Ihre Familie hatte für das jähe Ende der Uni-Laufbahn wohl Verständnis. Denn ihr Vater ist Dirigent und Komponist, ihre Mutter eine Gesangslehrerin, ihr Bruder Jazzgitarrist und der andere Bruder Songwriter und Musikproduzent. „Wir Kinder haben sehr früh angefangen, Instrumente zu lernen: Ich habe mit vier Jahren begonnen, Geige zu spielen – das war auch jahrelang mein Hauptinstrument. Gitarre und Klavier habe ich mir dann nach und nach selbst beigebracht“, sagt Arman.
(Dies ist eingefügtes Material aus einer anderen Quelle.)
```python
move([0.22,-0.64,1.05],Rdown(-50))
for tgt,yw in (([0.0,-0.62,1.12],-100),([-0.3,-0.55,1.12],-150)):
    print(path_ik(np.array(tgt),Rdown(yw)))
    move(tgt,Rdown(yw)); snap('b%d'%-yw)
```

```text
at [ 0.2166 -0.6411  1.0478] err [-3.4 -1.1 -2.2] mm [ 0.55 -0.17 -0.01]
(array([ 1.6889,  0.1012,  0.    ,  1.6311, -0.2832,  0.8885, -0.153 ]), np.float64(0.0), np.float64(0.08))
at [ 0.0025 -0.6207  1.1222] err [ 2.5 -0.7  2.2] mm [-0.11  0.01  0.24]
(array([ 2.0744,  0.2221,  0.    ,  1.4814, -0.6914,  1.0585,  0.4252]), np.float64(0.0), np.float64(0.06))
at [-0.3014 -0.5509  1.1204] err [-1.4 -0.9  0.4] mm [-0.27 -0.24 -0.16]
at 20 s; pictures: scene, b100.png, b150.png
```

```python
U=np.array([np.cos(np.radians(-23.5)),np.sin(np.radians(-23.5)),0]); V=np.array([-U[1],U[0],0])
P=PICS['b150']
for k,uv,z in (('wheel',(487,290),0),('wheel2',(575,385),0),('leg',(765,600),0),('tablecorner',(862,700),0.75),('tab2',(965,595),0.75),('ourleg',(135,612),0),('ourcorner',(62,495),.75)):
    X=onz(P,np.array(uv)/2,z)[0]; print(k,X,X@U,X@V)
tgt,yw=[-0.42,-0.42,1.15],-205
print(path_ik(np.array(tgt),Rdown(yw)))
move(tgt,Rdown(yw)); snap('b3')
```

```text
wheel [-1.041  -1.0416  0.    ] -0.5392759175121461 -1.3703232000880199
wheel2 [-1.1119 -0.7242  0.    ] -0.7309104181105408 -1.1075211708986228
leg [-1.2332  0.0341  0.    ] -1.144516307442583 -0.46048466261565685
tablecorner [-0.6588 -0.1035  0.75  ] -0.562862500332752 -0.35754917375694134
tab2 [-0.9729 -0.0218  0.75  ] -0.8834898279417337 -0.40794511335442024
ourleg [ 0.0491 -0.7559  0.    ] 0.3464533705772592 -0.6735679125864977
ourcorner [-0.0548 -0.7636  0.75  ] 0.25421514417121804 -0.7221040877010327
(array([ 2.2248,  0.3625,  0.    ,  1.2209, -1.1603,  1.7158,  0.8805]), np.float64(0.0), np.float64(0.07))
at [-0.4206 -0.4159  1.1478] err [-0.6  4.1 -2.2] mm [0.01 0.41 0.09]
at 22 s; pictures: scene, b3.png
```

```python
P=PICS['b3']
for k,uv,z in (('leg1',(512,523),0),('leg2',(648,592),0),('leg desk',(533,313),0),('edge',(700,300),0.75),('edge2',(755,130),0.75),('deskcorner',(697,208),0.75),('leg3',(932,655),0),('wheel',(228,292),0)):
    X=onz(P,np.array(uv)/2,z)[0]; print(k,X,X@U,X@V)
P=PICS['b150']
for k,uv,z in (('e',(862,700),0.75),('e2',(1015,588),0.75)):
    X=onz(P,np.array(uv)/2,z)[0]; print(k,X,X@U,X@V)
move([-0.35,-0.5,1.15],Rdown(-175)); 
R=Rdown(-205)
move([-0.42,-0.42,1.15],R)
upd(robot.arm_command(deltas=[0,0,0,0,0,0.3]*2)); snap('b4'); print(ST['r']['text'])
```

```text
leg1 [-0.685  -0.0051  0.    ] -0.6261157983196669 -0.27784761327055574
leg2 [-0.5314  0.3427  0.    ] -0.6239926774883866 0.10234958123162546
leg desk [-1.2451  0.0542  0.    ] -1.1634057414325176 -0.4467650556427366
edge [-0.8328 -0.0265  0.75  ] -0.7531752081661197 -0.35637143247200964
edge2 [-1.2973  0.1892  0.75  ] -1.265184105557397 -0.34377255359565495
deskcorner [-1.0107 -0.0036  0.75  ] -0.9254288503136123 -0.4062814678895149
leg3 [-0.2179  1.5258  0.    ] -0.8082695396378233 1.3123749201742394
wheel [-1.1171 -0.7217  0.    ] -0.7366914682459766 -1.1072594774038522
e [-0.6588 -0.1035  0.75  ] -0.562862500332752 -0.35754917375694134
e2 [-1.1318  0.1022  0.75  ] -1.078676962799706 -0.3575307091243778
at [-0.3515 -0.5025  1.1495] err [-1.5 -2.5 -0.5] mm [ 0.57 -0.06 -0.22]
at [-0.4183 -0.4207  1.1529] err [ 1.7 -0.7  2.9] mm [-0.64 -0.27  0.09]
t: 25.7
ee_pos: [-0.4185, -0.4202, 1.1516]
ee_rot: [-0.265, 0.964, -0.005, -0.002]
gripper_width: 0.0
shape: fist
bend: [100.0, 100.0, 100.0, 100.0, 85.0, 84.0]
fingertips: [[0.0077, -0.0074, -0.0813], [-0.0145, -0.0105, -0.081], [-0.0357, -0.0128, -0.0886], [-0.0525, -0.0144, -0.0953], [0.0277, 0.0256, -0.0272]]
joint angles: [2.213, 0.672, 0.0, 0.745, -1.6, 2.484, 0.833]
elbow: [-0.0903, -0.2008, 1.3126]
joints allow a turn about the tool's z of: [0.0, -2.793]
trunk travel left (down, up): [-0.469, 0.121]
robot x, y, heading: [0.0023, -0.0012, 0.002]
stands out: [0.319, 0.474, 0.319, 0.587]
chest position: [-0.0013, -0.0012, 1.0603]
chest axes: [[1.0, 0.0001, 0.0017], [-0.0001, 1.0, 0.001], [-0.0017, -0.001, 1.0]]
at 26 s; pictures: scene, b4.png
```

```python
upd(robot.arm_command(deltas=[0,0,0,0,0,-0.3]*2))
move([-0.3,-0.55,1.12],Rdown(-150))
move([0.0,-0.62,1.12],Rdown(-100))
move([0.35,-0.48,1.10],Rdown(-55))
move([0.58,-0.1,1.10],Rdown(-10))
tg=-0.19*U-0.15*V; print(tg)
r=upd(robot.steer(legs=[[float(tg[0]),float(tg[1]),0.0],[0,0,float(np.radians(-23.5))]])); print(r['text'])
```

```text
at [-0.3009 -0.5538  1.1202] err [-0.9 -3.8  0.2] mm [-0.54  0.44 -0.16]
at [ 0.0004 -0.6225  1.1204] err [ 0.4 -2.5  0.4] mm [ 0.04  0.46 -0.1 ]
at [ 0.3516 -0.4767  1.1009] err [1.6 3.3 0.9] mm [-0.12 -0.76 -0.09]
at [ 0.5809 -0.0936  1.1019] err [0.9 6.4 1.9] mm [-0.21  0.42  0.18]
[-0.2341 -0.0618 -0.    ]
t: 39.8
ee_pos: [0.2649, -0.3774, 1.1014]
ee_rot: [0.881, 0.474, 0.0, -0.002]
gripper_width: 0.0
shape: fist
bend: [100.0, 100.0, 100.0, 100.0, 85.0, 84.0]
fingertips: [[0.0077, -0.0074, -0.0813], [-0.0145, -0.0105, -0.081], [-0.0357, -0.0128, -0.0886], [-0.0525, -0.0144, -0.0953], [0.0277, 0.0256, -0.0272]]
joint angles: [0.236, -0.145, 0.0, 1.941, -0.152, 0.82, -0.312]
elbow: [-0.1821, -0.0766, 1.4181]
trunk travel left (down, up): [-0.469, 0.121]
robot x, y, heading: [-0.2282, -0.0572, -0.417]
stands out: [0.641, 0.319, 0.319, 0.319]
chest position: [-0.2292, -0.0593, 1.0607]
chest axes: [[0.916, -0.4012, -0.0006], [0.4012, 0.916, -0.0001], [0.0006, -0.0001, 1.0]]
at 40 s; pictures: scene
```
Eine wesentliche Rolle beim Musikmachen spielt mittlerweile auch das Smartphone. „Es ist mein ständiger Begleiter. Ich nehme sehr viele Ideen am Handy auf, schreibe dort meine Texte und mache da auch oft gleich erste Melodien.
Zutaten
Die sieben Songs, die sie nun auf ihrer Debüt-EP „Out of the Blue“ veröffentlicht hat, sind unglaublich eingängig – erwähnenswert etwa das soulig-berührende „Fever„ oder die zunächst reduzierte, sich zum Ende hin steigernde Ballade „Black & White“. Aber auch die restlichen Lieder haben allesamt das Zeug zum großen Hit. Die Liste für ihre dabei verwendeten Zutaten ist aber kurz. Soll heißen: Da ist nichts üppig gewürzt, wird nichts künstlich aufgeblasen, wirkt alles Lo-fi produziert. Die Melodieführung übernehmen entweder das Klavier oder die Gitarre, die Beats sind im Midtempo-Bereich angesiedelt oder im Falle von „In A Heartbeat“ kaum wahrnehmbar. Obwohl man die Songs davor noch nie gehört hat, kommen sie einem gleich bekannt vor. „Ich finde es cool, eine Melodie so klingen zu lassen, dass sie einerseits bekannt und andererseits nicht zu flach, nicht poppig ausfällt. Das ist stets eine Gratwanderung. Ich sehe das wie ein Puzzle, das es zu lösen gilt. Simple Melodien neu zu denken, das macht mir Spaß“, sagt Arman.
Loslassen
Das Musikschreiben sei für sie auch eine therapeutische Maßnahme. Die EP könne man also auch als „Sammlung von Therapiestunden“ betrachten, so Arman, die kürzlich ihren 26. Geburtstag feierte. „Songschreiben ist ja eigentlich wie diskutieren oder streiten, aber eben nur mit einer Seite, während die andere Person ganz leise ist und dir nur zuhört“, sagt sie.
Mit „Out of the Blue„ räumt Florence Arman auch ihr Leben auf. Es ist ein Aufarbeiten der letzten Jahre, in denen viel passiert sei. „Ich bin umgezogen, Freundschaften sind in die Brüche gegangen. Alles, was ich in den letzten Jahren erlebt habe, habe ich auf dieser EP verarbeitet“, sagt sie. Dieses Loslassen klingt wunderschön.